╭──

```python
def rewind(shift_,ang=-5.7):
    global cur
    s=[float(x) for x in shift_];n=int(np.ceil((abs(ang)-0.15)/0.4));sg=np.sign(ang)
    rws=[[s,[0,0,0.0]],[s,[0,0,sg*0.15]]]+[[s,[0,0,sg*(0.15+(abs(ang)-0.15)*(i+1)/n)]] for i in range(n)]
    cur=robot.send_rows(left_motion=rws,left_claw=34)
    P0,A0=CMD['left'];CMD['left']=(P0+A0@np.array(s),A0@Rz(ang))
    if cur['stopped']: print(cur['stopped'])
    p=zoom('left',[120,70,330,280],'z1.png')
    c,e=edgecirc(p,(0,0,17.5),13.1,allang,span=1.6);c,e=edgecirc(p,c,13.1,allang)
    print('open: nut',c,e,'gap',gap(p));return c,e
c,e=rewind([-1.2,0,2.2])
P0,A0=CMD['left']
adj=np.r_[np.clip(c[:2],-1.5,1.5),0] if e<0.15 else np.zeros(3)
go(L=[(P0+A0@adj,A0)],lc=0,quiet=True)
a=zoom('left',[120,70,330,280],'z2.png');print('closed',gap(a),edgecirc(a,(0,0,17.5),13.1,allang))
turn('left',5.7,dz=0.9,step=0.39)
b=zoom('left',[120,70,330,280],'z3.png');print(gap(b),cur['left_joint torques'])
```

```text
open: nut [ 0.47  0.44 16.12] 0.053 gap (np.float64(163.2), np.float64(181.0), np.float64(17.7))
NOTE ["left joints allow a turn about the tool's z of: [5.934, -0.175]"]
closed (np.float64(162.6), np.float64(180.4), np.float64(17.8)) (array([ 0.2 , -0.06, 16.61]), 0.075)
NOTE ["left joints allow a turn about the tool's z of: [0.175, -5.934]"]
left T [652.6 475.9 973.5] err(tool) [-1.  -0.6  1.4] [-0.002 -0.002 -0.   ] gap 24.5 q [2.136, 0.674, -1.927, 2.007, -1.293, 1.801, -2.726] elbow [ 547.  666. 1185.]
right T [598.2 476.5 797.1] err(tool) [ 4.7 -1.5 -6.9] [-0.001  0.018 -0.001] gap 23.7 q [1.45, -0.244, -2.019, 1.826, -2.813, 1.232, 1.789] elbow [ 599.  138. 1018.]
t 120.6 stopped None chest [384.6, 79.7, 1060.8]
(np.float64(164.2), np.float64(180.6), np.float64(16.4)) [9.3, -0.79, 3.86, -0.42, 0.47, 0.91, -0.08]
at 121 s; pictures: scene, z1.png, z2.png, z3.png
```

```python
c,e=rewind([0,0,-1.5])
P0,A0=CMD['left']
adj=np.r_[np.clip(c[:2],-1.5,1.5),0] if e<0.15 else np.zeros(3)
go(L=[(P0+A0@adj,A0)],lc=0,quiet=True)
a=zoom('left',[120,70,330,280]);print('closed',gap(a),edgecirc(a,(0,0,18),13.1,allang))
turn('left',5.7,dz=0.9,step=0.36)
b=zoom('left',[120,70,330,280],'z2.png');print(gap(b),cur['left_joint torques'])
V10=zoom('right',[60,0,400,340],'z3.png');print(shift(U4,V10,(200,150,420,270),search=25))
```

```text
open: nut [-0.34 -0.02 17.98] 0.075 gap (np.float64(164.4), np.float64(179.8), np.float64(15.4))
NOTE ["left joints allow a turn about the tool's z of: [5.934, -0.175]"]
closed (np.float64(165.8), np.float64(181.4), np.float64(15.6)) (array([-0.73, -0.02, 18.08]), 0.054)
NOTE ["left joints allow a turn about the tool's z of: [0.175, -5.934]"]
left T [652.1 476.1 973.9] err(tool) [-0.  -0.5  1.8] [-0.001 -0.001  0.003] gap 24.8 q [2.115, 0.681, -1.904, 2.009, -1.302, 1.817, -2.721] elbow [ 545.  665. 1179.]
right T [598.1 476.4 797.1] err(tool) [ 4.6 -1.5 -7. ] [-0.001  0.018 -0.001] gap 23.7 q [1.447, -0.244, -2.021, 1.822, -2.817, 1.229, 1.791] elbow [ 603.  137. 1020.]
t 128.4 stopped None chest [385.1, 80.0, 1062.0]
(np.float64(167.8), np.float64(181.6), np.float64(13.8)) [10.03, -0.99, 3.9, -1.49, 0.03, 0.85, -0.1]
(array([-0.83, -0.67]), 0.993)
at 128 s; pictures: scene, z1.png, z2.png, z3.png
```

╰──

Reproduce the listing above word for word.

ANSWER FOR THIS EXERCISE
```python
def rewind(shift_,ang=-5.7):
    global cur
    s=[float(x) for x in shift_];n=int(np.ceil((abs(ang)-0.15)/0.4));sg=np.sign(ang)
    rws=[[s,[0,0,0.0]],[s,[0,0,sg*0.15]]]+[[s,[0,0,sg*(0.15+(abs(ang)-0.15)*(i+1)/n)]] for i in range(n)]
    cur=robot.send_rows(left_motion=rws,left_claw=34)
    P0,A0=CMD['left'];CMD['left']=(P0+A0@np.array(s),A0@Rz(ang))
    if cur['stopped']: print(cur['stopped'])
    p=zoom('left',[120,70,330,280],'z1.png')
    c,e=edgecirc(p,(0,0,17.5),13.1,allang,span=1.6);c,e=edgecirc(p,c,13.1,allang)
    print('open: nut',c,e,'gap',gap(p));return c,e
c,e=rewind([-1.2,0,2.2])
P0,A0=CMD['left']
adj=np.r_[np.clip(c[:2],-1.5,1.5),0] if e<0.15 else np.zeros(3)
go(L=[(P0+A0@adj,A0)],lc=0,quiet=True)
a=zoom('left',[120,70,330,280],'z2.png');print('closed',gap(a),edgecirc(a,(0,0,17.5),13.1,allang))
turn('left',5.7,dz=0.9,step=0.39)
b=zoom('left',[120,70,330,280],'z3.png');print(gap(b),cur['left_joint torques'])
```

```text
open: nut [ 0.47  0.44 16.12] 0.053 gap (np.float64(163.2), np.float64(181.0), np.float64(17.7))
NOTE ["left joints allow a turn about the tool's z of: [5.934, -0.175]"]
closed (np.float64(162.6), np.float64(180.4), np.float64(17.8)) (array([ 0.2 , -0.06, 16.61]), 0.075)
NOTE ["left joints allow a turn about the tool's z of: [0.175, -5.934]"]
left T [652.6 475.9 973.5] err(tool) [-1.  -0.6  1.4] [-0.002 -0.002 -0.   ] gap 24.5 q [2.136, 0.674, -1.927, 2.007, -1.293, 1.801, -2.726] elbow [ 547.  666. 1185.]
right T [598.2 476.5 797.1] err(tool) [ 4.7 -1.5 -6.9] [-0.001  0.018 -0.001] gap 23.7 q [1.45, -0.244, -2.019, 1.826, -2.813, 1.232, 1.789] elbow [ 599.  138. 1018.]
t 120.6 stopped None chest [384.6, 79.7, 1060.8]
(np.float64(164.2), np.float64(180.6), np.float64(16.4)) [9.3, -0.79, 3.86, -0.42, 0.47, 0.91, -0.08]
at 121 s; pictures: scene, z1.png, z2.png, z3.png
```

```python
c,e=rewind([0,0,-1.5])
P0,A0=CMD['left']
adj=np.r_[np.clip(c[:2],-1.5,1.5),0] if e<0.15 else np.zeros(3)
go(L=[(P0+A0@adj,A0)],lc=0,quiet=True)
a=zoom('left',[120,70,330,280]);print('closed',gap(a),edgecirc(a,(0,0,18),13.1,allang))
turn('left',5.7,dz=0.9,step=0.36)
b=zoom('left',[120,70,330,280],'z2.png');print(gap(b),cur['left_joint torques'])
V10=zoom('right',[60,0,400,340],'z3.png');print(shift(U4,V10,(200,150,420,270),search=25))
```

```text
open: nut [-0.34 -0.02 17.98] 0.075 gap (np.float64(164.4), np.float64(179.8), np.float64(15.4))
NOTE ["left joints allow a turn about the tool's z of: [5.934, -0.175]"]
closed (np.float64(165.8), np.float64(181.4), np.float64(15.6)) (array([-0.73, -0.02, 18.08]), 0.054)
NOTE ["left joints allow a turn about the tool's z of: [0.175, -5.934]"]
left T [652.1 476.1 973.9] err(tool) [-0.  -0.5  1.8] [-0.001 -0.001  0.003] gap 24.8 q [2.115, 0.681, -1.904, 2.009, -1.302, 1.817, -2.721] elbow [ 545.  665. 1179.]
right T [598.1 476.4 797.1] err(tool) [ 4.6 -1.5 -7. ] [-0.001  0.018 -0.001] gap 23.7 q [1.447, -0.244, -2.021, 1.822, -2.817, 1.229, 1.791] elbow [ 603.  137. 1020.]
t 128.4 stopped None chest [385.1, 80.0, 1062.0]
(np.float64(167.8), np.float64(181.6), np.float64(13.8)) [10.03, -0.99, 3.9, -1.49, 0.03, 0.85, -0.1]
(array([-0.83, -0.67]), 0.993)
at 128 s; pictures: scene, z1.png, z2.png, z3.png
```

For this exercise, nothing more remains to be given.